« La thématique des biens publics mondiaux n'est pas une fin en soi ; c’est un moyen privilégié de réhabiliter l'aide publique au développement, elle ne s’y substitue donc pas mais lui donne un cadre d'action. L’aide publique au développement, par ce biais, contribuerait soit à la fourniture de biens publics, soit au développement de certains pays pour leur permettre de tenir leur rôle dans la gouvernance mondiale » 184 .
Ces propos que l’on doit à M. Jacquet met parfaitement en relief l’interaction qui existe entre l’aide au développement et le financement de BCIM. Ainsi, à partir de ce raisonnement, on peut analyser dans quelle mesure les deux éléments se chevauchent.

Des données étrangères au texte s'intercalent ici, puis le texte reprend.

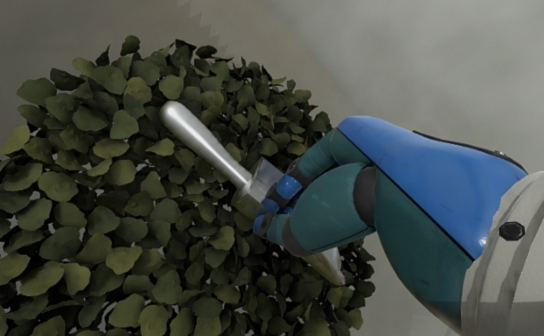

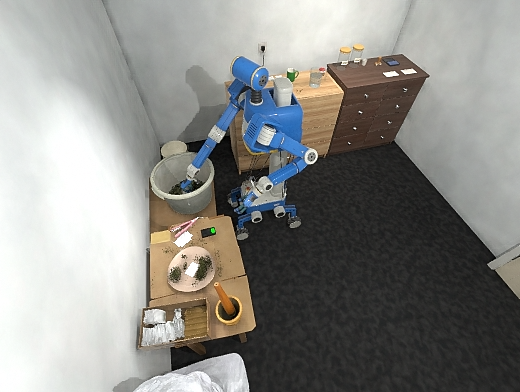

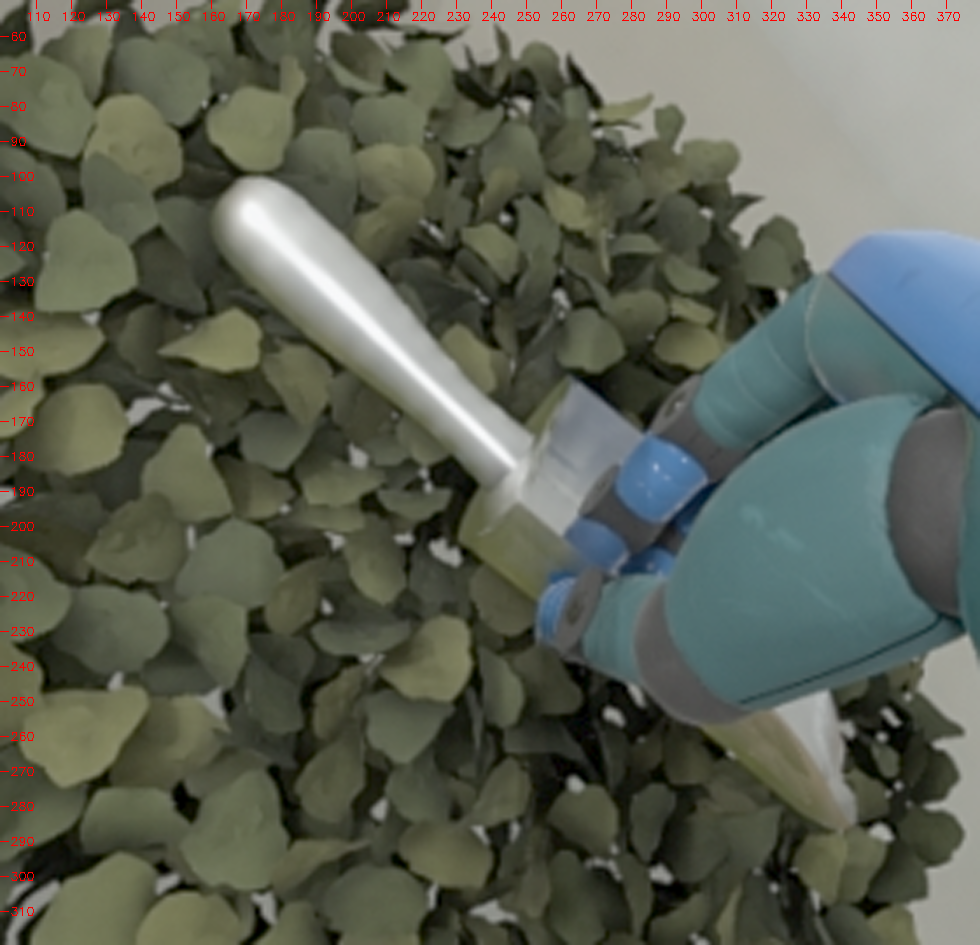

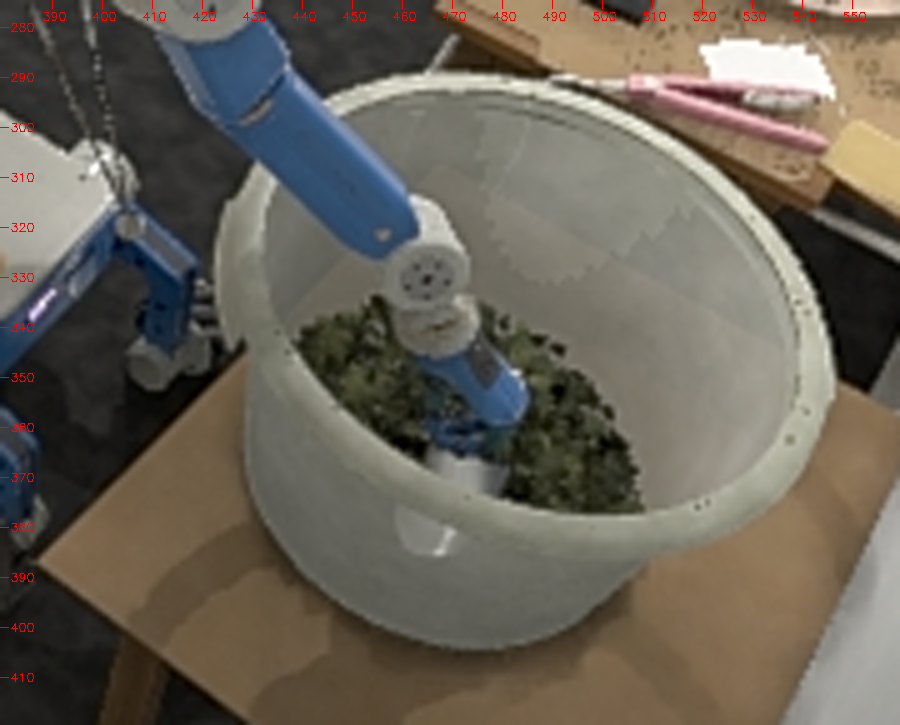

Nous pourrons distinguer deux sortes d’interactions entre ces deux éléments. Premièrement, les deux types de financements peuvent s’additionner ou se substituer l’un à l’autre. Dans ce cas, c’est la définition retenue des BCIM qui semble déterminant pour distinguer les deux notions. Ainsi, Lamb (2002) estime que plus la notion de BCIM a une acception large, plus il est difficile de maintenir une distinction commode entre l’aide au développement et le financement de BCIM. Autrement dit, sauf à donner à la notion un sens très étroit qui la limite aux externalités ou aux retombées transfrontalières de facteurs tels que les maladies, l’environnement, la stabilité financière, etc., on est privé d’arguments spécifiques à faire valoir en faveur de subventions ou de transferts relatifs aux BCIM qui soient distincts de l’aide au développement et s’ajoutent à celle-ci. En second lieu, la fourniture de BCIM peut renforcer l’efficacité de l’aide, tout comme leur carence peut la diminuer, et vice-versa 185 . Dans ce cas, si les BCIM ne bénéficient pas principalement aux pays PED&E (ex : lutte contre le terrorisme international, stabilité financière internationale), il y a un risque que les formes traditionnelles de l’APD disparaissent et que celle-ci soit détournée pour financer ces biens 186 . Les pays développés, « donateurs », seraient ainsi enclins à orienter leur aide vers des domaines tels que la préservation de l’environnement global, la lutte contre le terrorisme international ou l’accomplissement des percés scientifiques 187 . Quand les flux d’aide sont en déclin, ce « détournement d’aide » pourrait avoir des conséquences néfastes sur les OMD et déboucher sur l’apparition d’autres « maux collectifs internationaux » (tels que la pauvreté internationale, le manque d’accès à l’eau, l’anaphabétisme, etc.).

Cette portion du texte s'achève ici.